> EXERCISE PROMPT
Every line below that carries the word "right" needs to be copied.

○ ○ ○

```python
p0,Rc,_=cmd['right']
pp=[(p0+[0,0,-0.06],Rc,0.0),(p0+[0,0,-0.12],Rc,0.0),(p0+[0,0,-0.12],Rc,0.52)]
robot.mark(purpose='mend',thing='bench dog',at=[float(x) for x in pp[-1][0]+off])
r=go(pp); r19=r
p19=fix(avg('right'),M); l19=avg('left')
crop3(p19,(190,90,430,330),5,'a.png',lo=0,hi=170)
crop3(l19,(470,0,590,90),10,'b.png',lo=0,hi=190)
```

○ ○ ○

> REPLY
p0,Rc,_=cmd['right']
p19=fix(avg('right'),M); l19=avg('left')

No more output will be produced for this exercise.